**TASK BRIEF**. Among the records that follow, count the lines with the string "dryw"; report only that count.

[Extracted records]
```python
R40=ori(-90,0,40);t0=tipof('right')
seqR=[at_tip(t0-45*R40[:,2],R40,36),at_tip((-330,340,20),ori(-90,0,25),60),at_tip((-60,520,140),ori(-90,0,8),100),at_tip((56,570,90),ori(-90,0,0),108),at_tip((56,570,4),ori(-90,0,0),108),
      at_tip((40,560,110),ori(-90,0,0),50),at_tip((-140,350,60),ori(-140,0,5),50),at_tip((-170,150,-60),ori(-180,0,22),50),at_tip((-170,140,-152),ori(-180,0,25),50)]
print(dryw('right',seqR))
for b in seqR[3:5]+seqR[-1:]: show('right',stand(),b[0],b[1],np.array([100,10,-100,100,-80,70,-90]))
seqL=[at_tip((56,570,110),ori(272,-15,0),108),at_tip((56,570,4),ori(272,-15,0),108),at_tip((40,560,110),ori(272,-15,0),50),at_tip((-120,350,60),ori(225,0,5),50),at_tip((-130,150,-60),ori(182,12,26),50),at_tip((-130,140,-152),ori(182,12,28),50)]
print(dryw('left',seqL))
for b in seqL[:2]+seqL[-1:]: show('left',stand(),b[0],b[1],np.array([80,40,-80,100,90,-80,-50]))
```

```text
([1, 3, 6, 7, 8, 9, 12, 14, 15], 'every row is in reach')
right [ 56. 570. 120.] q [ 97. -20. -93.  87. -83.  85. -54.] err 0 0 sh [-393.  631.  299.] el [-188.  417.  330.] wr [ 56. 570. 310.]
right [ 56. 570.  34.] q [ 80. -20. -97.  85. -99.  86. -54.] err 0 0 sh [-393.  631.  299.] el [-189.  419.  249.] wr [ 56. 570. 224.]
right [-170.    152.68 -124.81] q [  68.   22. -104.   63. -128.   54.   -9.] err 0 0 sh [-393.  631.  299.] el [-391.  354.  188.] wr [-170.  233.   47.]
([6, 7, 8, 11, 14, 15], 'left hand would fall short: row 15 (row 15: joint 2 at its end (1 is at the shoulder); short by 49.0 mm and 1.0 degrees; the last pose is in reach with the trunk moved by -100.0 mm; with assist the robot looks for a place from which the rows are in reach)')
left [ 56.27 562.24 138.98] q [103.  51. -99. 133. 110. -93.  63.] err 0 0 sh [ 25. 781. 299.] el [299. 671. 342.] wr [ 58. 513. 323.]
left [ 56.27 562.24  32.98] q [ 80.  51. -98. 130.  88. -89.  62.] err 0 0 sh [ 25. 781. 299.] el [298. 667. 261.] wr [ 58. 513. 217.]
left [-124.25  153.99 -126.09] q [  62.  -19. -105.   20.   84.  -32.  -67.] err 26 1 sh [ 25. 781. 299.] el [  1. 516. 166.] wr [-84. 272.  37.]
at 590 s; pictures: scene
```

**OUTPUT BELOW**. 2